Map estimation¶

It is easy to compute because in most of the times it reduces to optimizaton problems. And it is easy to interpret it in an nonbayesian seting viewing it as a regularizer.

Drawbacks:¶

  1. There is no measure of uncertainity. This is however true also for estimates like mean or median.

  2. Overfitting. MAP estimates do not model uncertainity so they tend to overfit.

  3. Untipical point. If the mode of the distribution is an untipical point, it can be a really bad choise (or if we are in higher dimensional settings). Mean and the median at least take into account the total mass. It fails also for skewed distributions, (Gamma distribution). which occur in Hierarchical models.

  4. Not invariant to reparametrization. Given we find \(\hat{x} = argmax_x p_x(x)\) and if we transform \(y = f(x)\) using a function, than in general \(\hat{y} = argmax_y p_y(y)\) these two values are not the same. MLE does not suffer from this.
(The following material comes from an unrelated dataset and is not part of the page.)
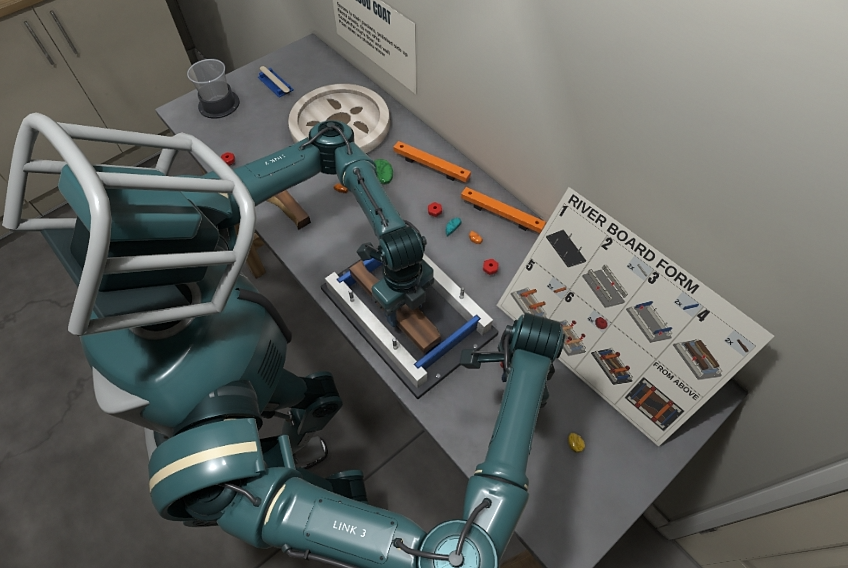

And in bayseian inference this is all right since we do change of variables we need to introduce the jacobian.

Credible intervals¶

We define an interval that contains some % of the total mass. This will result in a lower or upper bound or in general in a function \(C(l,u)\). This can either be done numerically if we know the CDF of a function than \(l = F^{-1}(\alpha/2), u =F^{-1}(1 - \alpha/2)\). If we dont know it we can draw samples using MCMC.

Highest posterior density (HDP)¶

Is a set of most probable points. So each point outside this set has a lower probability density. This can be hard for multimodal distributions.